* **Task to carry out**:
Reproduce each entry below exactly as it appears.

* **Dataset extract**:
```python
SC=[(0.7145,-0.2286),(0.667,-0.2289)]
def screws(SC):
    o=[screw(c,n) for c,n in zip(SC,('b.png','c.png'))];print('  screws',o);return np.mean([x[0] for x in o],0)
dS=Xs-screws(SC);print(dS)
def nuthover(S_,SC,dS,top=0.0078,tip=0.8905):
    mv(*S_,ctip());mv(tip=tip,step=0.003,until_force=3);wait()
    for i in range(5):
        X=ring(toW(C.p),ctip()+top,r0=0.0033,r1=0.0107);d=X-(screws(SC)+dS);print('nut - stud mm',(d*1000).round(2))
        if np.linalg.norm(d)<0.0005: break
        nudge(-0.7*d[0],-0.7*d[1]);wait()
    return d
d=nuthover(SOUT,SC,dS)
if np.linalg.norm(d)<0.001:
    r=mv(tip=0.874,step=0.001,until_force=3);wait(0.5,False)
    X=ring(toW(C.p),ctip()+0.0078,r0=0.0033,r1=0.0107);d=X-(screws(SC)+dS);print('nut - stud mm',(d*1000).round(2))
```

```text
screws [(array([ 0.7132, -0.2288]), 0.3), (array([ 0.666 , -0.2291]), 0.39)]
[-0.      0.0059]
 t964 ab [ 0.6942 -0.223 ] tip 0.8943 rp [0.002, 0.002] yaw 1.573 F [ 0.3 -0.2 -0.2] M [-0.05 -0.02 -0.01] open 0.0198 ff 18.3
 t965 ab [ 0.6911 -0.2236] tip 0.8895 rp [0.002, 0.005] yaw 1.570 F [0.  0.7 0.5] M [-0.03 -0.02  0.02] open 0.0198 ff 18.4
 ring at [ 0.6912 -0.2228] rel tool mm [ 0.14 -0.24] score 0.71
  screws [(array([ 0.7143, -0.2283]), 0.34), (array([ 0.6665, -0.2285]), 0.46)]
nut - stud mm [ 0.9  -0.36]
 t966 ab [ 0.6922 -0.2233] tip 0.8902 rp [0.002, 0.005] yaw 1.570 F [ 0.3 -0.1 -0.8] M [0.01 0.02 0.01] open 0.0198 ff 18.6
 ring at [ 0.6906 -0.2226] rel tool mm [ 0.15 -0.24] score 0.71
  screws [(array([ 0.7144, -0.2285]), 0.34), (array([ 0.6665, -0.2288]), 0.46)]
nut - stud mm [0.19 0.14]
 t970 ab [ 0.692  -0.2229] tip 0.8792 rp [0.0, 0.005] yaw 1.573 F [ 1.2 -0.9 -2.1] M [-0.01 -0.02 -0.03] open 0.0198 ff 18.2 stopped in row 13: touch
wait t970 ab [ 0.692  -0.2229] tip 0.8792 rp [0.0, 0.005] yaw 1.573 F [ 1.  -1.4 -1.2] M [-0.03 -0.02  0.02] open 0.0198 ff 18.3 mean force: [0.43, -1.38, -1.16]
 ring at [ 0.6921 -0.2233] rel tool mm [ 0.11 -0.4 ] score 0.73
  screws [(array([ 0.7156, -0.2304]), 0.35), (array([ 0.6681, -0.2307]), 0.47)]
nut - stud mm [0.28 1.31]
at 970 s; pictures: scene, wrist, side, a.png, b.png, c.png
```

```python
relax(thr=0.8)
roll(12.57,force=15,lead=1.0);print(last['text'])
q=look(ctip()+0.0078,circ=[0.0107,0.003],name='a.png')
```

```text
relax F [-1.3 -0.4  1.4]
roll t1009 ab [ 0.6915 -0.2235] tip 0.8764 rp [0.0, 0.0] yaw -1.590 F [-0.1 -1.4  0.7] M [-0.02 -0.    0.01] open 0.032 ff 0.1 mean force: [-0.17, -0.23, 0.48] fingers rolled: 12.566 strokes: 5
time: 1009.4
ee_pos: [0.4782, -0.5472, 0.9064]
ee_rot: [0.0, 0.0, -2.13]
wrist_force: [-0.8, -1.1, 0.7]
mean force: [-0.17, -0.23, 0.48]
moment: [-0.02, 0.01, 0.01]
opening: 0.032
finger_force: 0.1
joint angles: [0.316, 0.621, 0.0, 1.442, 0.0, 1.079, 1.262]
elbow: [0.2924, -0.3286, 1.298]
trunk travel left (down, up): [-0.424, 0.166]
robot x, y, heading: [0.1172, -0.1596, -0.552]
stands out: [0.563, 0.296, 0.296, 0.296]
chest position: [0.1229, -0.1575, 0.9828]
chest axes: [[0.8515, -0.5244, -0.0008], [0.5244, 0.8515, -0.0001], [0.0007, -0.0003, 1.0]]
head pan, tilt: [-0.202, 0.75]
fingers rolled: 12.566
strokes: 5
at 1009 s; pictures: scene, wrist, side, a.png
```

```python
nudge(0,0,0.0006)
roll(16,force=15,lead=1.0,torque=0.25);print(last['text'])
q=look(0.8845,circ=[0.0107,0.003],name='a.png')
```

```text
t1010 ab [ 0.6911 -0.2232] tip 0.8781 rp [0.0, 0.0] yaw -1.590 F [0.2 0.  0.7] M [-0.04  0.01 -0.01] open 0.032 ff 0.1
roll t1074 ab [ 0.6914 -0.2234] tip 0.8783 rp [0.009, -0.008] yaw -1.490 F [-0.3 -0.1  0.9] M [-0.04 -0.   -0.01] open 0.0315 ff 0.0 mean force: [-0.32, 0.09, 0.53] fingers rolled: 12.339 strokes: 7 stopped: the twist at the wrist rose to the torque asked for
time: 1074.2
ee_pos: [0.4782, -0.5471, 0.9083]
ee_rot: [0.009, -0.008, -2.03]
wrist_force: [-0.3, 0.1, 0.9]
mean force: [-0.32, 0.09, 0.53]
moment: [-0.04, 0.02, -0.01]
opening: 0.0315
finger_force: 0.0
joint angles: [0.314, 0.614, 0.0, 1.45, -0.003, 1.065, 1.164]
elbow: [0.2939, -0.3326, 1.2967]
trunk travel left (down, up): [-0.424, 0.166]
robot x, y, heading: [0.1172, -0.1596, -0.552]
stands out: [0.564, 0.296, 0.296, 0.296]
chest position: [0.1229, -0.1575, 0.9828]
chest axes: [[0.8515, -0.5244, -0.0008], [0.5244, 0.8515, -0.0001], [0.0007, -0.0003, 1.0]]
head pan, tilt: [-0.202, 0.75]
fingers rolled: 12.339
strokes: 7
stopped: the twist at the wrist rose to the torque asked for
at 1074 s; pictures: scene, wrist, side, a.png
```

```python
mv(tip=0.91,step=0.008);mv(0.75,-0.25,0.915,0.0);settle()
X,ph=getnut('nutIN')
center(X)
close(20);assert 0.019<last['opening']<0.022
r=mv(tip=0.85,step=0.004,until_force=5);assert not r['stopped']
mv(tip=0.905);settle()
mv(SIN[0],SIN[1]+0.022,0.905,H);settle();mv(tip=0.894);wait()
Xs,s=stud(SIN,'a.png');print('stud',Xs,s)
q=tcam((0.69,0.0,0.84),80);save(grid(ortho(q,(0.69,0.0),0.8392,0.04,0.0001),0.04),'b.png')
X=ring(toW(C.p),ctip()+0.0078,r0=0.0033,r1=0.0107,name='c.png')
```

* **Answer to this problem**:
```python
SC=[(0.7145,-0.2286),(0.667,-0.2289)]
def screws(SC):
    o=[screw(c,n) for c,n in zip(SC,('b.png','c.png'))];print('  screws',o);return np.mean([x[0] for x in o],0)
dS=Xs-screws(SC);print(dS)
def nuthover(S_,SC,dS,top=0.0078,tip=0.8905):
    mv(*S_,ctip());mv(tip=tip,step=0.003,until_force=3);wait()
    for i in range(5):
        X=ring(toW(C.p),ctip()+top,r0=0.0033,r1=0.0107);d=X-(screws(SC)+dS);print('nut - stud mm',(d*1000).round(2))
        if np.linalg.norm(d)<0.0005: break
        nudge(-0.7*d[0],-0.7*d[1]);wait()
    return d
d=nuthover(SOUT,SC,dS)
if np.linalg.norm(d)<0.001:
    r=mv(tip=0.874,step=0.001,until_force=3);wait(0.5,False)
    X=ring(toW(C.p),ctip()+0.0078,r0=0.0033,r1=0.0107);d=X-(screws(SC)+dS);print('nut - stud mm',(d*1000).round(2))
```

```text
screws [(array([ 0.7132, -0.2288]), 0.3), (array([ 0.666 , -0.2291]), 0.39)]
[-0.      0.0059]
 t964 ab [ 0.6942 -0.223 ] tip 0.8943 rp [0.002, 0.002] yaw 1.573 F [ 0.3 -0.2 -0.2] M [-0.05 -0.02 -0.01] open 0.0198 ff 18.3
 t965 ab [ 0.6911 -0.2236] tip 0.8895 rp [0.002, 0.005] yaw 1.570 F [0.  0.7 0.5] M [-0.03 -0.02  0.02] open 0.0198 ff 18.4
 ring at [ 0.6912 -0.2228] rel tool mm [ 0.14 -0.24] score 0.71
  screws [(array([ 0.7143, -0.2283]), 0.34), (array([ 0.6665, -0.2285]), 0.46)]
nut - stud mm [ 0.9  -0.36]
 t966 ab [ 0.6922 -0.2233] tip 0.8902 rp [0.002, 0.005] yaw 1.570 F [ 0.3 -0.1 -0.8] M [0.01 0.02 0.01] open 0.0198 ff 18.6
 ring at [ 0.6906 -0.2226] rel tool mm [ 0.15 -0.24] score 0.71
  screws [(array([ 0.7144, -0.2285]), 0.34), (array([ 0.6665, -0.2288]), 0.46)]
nut - stud mm [0.19 0.14]
 t970 ab [ 0.692  -0.2229] tip 0.8792 rp [0.0, 0.005] yaw 1.573 F [ 1.2 -0.9 -2.1] M [-0.01 -0.02 -0.03] open 0.0198 ff 18.2 stopped in row 13: touch
wait t970 ab [ 0.692  -0.2229] tip 0.8792 rp [0.0, 0.005] yaw 1.573 F [ 1.  -1.4 -1.2] M [-0.03 -0.02  0.02] open 0.0198 ff 18.3 mean force: [0.43, -1.38, -1.16]
 ring at [ 0.6921 -0.2233] rel tool mm [ 0.11 -0.4 ] score 0.73
  screws [(array([ 0.7156, -0.2304]), 0.35), (array([ 0.6681, -0.2307]), 0.47)]
nut - stud mm [0.28 1.31]
at 970 s; pictures: scene, wrist, side, a.png, b.png, c.png
```

```python
relax(thr=0.8)
roll(12.57,force=15,lead=1.0);print(last['text'])
q=look(ctip()+0.0078,circ=[0.0107,0.003],name='a.png')
```

```text
relax F [-1.3 -0.4  1.4]
roll t1009 ab [ 0.6915 -0.2235] tip 0.8764 rp [0.0, 0.0] yaw -1.590 F [-0.1 -1.4  0.7] M [-0.02 -0.    0.01] open 0.032 ff 0.1 mean force: [-0.17, -0.23, 0.48] fingers rolled: 12.566 strokes: 5
time: 1009.4
ee_pos: [0.4782, -0.5472, 0.9064]
ee_rot: [0.0, 0.0, -2.13]
wrist_force: [-0.8, -1.1, 0.7]
mean force: [-0.17, -0.23, 0.48]
moment: [-0.02, 0.01, 0.01]
opening: 0.032
finger_force: 0.1
joint angles: [0.316, 0.621, 0.0, 1.442, 0.0, 1.079, 1.262]
elbow: [0.2924, -0.3286, 1.298]
trunk travel left (down, up): [-0.424, 0.166]
robot x, y, heading: [0.1172, -0.1596, -0.552]
stands out: [0.563, 0.296, 0.296, 0.296]
chest position: [0.1229, -0.1575, 0.9828]
chest axes: [[0.8515, -0.5244, -0.0008], [0.5244, 0.8515, -0.0001], [0.0007, -0.0003, 1.0]]
head pan, tilt: [-0.202, 0.75]
fingers rolled: 12.566
strokes: 5
at 1009 s; pictures: scene, wrist, side, a.png
```

```python
nudge(0,0,0.0006)
roll(16,force=15,lead=1.0,torque=0.25);print(last['text'])
q=look(0.8845,circ=[0.0107,0.003],name='a.png')
```

```text
t1010 ab [ 0.6911 -0.2232] tip 0.8781 rp [0.0, 0.0] yaw -1.590 F [0.2 0.  0.7] M [-0.04  0.01 -0.01] open 0.032 ff 0.1
roll t1074 ab [ 0.6914 -0.2234] tip 0.8783 rp [0.009, -0.008] yaw -1.490 F [-0.3 -0.1  0.9] M [-0.04 -0.   -0.01] open 0.0315 ff 0.0 mean force: [-0.32, 0.09, 0.53] fingers rolled: 12.339 strokes: 7 stopped: the twist at the wrist rose to the torque asked for
time: 1074.2
ee_pos: [0.4782, -0.5471, 0.9083]
ee_rot: [0.009, -0.008, -2.03]
wrist_force: [-0.3, 0.1, 0.9]
mean force: [-0.32, 0.09, 0.53]
moment: [-0.04, 0.02, -0.01]
opening: 0.0315
finger_force: 0.0
joint angles: [0.314, 0.614, 0.0, 1.45, -0.003, 1.065, 1.164]
elbow: [0.2939, -0.3326, 1.2967]
trunk travel left (down, up): [-0.424, 0.166]
robot x, y, heading: [0.1172, -0.1596, -0.552]
stands out: [0.564, 0.296, 0.296, 0.296]
chest position: [0.1229, -0.1575, 0.9828]
chest axes: [[0.8515, -0.5244, -0.0008], [0.5244, 0.8515, -0.0001], [0.0007, -0.0003, 1.0]]
head pan, tilt: [-0.202, 0.75]
fingers rolled: 12.339
strokes: 7
stopped: the twist at the wrist rose to the torque asked for
at 1074 s; pictures: scene, wrist, side, a.png
```

```python
mv(tip=0.91,step=0.008);mv(0.75,-0.25,0.915,0.0);settle()
X,ph=getnut('nutIN')
center(X)
close(20);assert 0.019<last['opening']<0.022
r=mv(tip=0.85,step=0.004,until_force=5);assert not r['stopped']
mv(tip=0.905);settle()
mv(SIN[0],SIN[1]+0.022,0.905,H);settle();mv(tip=0.894);wait()
Xs,s=stud(SIN,'a.png');print('stud',Xs,s)
q=tcam((0.69,0.0,0.84),80);save(grid(ortho(q,(0.69,0.0),0.8392,0.04,0.0001),0.04),'b.png')
X=ring(toW(C.p),ctip()+0.0078,r0=0.0033,r1=0.0107,name='c.png')
```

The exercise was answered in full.